Müzenin konumu ve mimarisi de çok ilgi çekiyor. Arabayla müzenin bulunduğu tepeye yaklaşırken, bana adeta Atina’daki Akropolis’e benzer görkemli bir manzara gibi gözüktü. Yapının tamamında doğal taş kaplama kullanılmış. Malzemenin niteliği, mimarinin yalınlığı ve kolonların gün ışığını geçirmesi, müzeye görsel açıdan müthiş bir zenginlik kazandırmış.

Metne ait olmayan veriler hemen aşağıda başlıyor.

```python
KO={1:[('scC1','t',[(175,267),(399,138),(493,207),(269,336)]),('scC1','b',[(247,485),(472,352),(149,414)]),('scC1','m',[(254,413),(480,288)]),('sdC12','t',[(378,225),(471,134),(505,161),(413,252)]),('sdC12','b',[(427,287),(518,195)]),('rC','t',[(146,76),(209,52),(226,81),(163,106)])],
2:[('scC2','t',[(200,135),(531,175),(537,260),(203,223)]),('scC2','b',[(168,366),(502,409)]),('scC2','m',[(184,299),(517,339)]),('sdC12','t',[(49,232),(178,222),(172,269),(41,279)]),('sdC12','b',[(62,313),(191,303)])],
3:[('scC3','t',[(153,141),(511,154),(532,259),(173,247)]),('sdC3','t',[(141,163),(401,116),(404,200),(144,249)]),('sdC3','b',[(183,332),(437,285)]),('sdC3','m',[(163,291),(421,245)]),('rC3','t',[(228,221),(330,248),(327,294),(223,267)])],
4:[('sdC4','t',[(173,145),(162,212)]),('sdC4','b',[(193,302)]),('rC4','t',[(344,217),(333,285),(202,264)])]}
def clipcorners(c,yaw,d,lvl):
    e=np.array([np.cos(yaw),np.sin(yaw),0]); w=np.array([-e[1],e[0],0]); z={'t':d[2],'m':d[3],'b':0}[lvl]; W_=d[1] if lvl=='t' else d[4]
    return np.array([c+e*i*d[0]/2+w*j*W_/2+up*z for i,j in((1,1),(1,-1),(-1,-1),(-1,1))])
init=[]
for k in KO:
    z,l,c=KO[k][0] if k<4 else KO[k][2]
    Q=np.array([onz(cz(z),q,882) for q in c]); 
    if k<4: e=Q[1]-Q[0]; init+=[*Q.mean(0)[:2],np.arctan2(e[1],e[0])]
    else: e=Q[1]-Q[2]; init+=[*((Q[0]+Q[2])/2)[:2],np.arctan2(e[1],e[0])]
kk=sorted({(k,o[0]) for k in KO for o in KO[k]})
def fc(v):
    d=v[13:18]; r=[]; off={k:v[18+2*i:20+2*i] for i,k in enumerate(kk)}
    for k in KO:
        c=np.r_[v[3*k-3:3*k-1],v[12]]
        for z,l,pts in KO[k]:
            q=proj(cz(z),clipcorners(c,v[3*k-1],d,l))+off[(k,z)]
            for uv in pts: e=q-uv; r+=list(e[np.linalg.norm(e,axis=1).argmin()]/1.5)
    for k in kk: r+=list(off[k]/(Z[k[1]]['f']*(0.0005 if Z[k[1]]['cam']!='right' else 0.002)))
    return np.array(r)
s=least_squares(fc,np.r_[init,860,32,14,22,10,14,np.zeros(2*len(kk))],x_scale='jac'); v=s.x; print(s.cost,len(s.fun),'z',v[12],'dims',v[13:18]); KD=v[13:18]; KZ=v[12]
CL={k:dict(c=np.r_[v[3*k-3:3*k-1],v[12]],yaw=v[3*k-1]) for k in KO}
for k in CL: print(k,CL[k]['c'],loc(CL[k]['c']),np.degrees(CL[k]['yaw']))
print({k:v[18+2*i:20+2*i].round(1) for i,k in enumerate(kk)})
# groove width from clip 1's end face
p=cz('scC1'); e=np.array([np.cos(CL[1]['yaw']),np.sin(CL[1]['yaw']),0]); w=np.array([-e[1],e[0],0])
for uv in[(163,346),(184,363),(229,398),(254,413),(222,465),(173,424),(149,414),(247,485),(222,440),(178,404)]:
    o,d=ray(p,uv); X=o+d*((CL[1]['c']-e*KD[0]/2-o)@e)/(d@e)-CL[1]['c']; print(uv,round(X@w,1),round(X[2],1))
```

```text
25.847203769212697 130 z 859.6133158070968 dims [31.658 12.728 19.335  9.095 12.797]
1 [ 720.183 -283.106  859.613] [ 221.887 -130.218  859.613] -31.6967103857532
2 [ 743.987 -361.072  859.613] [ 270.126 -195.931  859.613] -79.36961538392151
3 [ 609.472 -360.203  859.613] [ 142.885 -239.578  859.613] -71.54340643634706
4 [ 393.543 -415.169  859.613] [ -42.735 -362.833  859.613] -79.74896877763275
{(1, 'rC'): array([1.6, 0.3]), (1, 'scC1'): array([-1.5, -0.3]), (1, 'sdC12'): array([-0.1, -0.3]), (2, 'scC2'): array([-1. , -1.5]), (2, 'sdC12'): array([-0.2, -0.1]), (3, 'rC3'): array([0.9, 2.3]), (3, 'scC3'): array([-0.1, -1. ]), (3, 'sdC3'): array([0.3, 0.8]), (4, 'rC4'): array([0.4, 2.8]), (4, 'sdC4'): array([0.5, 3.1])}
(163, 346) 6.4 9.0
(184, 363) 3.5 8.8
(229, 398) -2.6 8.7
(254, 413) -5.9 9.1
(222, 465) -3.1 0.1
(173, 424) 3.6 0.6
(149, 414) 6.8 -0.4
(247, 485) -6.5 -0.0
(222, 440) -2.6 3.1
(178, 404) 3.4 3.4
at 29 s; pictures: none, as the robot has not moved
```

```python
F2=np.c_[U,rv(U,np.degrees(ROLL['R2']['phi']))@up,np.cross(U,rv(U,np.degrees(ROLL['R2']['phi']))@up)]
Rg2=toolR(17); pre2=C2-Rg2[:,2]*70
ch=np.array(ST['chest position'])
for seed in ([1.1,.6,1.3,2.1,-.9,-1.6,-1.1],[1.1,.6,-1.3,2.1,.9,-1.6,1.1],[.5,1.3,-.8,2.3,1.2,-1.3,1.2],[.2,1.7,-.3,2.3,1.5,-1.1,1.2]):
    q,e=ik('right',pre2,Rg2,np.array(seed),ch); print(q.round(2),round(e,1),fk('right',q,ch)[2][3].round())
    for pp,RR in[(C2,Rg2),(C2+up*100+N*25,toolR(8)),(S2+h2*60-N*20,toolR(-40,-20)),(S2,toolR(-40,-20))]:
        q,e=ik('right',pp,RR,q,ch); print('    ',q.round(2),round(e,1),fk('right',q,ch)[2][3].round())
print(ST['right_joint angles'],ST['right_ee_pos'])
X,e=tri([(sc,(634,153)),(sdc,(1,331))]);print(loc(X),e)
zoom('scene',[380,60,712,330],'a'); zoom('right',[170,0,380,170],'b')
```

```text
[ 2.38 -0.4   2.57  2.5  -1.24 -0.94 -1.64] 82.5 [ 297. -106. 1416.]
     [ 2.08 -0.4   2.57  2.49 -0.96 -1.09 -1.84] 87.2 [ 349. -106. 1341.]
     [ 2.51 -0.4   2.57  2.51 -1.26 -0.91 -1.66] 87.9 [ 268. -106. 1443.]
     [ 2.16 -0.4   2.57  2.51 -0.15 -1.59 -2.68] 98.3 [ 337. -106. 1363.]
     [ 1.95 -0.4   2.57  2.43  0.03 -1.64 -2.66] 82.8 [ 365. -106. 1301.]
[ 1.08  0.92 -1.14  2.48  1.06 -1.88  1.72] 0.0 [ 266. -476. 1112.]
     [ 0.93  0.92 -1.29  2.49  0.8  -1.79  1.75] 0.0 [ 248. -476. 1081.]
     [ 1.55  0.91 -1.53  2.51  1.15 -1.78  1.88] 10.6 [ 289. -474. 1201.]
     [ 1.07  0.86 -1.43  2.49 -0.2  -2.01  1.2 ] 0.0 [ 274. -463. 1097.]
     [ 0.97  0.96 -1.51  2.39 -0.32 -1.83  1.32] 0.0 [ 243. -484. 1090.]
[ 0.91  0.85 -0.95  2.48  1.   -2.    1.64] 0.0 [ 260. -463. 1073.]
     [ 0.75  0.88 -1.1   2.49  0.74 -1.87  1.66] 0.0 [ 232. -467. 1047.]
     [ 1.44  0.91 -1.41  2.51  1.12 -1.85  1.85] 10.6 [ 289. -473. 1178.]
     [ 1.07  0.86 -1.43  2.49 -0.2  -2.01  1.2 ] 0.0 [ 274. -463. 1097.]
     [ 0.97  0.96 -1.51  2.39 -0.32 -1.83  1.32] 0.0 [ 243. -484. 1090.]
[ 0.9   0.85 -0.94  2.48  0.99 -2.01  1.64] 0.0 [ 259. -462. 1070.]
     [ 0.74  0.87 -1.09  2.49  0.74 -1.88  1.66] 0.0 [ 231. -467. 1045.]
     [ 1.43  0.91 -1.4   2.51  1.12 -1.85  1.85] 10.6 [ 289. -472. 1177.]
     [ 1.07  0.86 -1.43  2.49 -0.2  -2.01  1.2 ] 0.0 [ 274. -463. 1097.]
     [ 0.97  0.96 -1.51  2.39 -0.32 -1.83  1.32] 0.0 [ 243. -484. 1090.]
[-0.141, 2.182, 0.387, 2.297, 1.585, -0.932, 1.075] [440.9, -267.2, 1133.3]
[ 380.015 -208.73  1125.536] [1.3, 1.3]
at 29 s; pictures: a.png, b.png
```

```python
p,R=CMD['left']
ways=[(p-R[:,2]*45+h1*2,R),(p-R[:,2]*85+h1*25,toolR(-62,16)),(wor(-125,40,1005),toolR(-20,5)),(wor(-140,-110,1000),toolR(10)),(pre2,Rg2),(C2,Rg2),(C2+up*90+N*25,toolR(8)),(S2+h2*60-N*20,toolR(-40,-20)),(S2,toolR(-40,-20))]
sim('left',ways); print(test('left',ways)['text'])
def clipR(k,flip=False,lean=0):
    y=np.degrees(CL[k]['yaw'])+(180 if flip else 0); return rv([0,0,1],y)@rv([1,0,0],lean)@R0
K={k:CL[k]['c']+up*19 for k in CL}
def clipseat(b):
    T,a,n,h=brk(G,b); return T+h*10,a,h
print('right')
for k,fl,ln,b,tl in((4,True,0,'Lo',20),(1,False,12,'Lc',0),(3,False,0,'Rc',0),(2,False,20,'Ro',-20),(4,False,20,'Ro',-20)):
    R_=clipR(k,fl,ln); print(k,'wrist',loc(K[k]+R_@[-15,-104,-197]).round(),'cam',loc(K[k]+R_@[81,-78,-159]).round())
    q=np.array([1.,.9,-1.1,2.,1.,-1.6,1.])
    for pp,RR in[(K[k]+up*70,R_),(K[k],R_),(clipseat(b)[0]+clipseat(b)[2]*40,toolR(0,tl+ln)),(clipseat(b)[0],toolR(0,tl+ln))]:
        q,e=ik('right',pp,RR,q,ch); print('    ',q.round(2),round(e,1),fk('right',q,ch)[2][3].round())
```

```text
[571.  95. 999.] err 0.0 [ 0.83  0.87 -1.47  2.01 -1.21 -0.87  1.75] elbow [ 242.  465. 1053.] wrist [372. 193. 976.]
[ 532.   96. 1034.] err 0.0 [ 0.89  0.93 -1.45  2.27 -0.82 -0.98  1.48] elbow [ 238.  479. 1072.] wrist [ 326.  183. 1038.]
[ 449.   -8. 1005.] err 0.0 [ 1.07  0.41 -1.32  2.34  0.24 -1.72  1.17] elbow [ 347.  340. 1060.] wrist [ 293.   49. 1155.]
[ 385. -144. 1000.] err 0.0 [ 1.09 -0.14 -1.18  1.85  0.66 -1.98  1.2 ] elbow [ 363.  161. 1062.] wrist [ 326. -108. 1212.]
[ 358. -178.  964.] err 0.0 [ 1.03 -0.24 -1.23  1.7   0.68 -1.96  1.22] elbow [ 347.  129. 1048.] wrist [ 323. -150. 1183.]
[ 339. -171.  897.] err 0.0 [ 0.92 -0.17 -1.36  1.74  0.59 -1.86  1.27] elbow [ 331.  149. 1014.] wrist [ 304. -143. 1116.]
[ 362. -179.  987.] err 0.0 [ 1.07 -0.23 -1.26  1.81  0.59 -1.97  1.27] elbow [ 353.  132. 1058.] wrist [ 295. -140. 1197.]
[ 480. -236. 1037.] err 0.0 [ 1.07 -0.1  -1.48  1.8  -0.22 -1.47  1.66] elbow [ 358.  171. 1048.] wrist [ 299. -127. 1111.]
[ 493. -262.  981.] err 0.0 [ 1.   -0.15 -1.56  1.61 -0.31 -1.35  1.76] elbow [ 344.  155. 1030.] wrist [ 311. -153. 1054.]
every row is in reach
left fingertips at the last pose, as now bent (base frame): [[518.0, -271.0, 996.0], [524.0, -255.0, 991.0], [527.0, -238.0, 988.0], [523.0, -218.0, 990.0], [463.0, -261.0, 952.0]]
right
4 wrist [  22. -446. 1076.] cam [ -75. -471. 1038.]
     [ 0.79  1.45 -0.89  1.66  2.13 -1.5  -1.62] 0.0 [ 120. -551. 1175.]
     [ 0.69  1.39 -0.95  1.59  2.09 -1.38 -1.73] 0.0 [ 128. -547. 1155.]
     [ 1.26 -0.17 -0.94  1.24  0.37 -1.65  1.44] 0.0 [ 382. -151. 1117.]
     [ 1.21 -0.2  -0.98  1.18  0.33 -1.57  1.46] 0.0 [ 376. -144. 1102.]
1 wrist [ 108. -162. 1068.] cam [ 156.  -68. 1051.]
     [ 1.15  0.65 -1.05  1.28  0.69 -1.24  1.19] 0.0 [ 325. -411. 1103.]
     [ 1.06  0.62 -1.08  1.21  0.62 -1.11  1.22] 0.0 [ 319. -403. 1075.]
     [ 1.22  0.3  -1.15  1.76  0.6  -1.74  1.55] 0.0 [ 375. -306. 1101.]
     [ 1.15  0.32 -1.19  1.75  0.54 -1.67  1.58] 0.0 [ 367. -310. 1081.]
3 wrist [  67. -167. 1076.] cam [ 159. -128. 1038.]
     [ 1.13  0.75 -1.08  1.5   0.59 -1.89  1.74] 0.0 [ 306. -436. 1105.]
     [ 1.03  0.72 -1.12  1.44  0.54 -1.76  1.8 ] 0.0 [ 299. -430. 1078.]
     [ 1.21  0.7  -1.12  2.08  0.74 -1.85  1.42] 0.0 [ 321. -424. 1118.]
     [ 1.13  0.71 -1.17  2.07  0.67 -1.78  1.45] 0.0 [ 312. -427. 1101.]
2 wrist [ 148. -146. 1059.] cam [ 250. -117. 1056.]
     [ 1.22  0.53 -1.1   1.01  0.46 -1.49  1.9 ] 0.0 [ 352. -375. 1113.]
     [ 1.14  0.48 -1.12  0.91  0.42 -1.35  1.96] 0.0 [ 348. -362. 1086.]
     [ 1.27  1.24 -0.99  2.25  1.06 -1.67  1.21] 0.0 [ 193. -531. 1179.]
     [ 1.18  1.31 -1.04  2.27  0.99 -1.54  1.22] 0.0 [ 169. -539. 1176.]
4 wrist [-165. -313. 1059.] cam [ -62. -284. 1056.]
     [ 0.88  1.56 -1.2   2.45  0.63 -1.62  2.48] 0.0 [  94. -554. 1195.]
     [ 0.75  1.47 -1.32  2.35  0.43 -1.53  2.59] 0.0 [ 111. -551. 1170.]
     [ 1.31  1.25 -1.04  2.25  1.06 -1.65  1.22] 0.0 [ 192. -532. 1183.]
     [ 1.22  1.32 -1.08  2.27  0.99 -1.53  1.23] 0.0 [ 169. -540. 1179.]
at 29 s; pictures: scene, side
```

Tutkuyla gerçekleştirilmiş bu koleksiyonda yer alan her bir eserin, kendi özelliğine göre belirlenmiş müze standartlarında korunarak, gelecek nesillere aktarılması ve sanatseverlerle paylaşılması hedefleniyor. Bir söyleşisinde Lucien Arkas, ‘koleksiyonculuğu hiçbir zaman bir toplama uğraşısı olarak görmediğini, sanatın izlediği seyri, disiplin çerçevesinde tutabilmek bilinciyle, çeyrek asırdan fazla süren ciddi uğraş neticesinde, ‘Türk Resmi’ ve ‘Avrupa Resmi’ olarak iki grupta koleksiyon oluşturmaya çalıştığını’ belirtiyor.
Yolunuz Urla’ya düşerse, önceden randevu alıp mutlaka bu olağanüstü müzeyi ziyaret etmenizi ve sunulan bu güzellikleri kaçırmamanızı öneririm.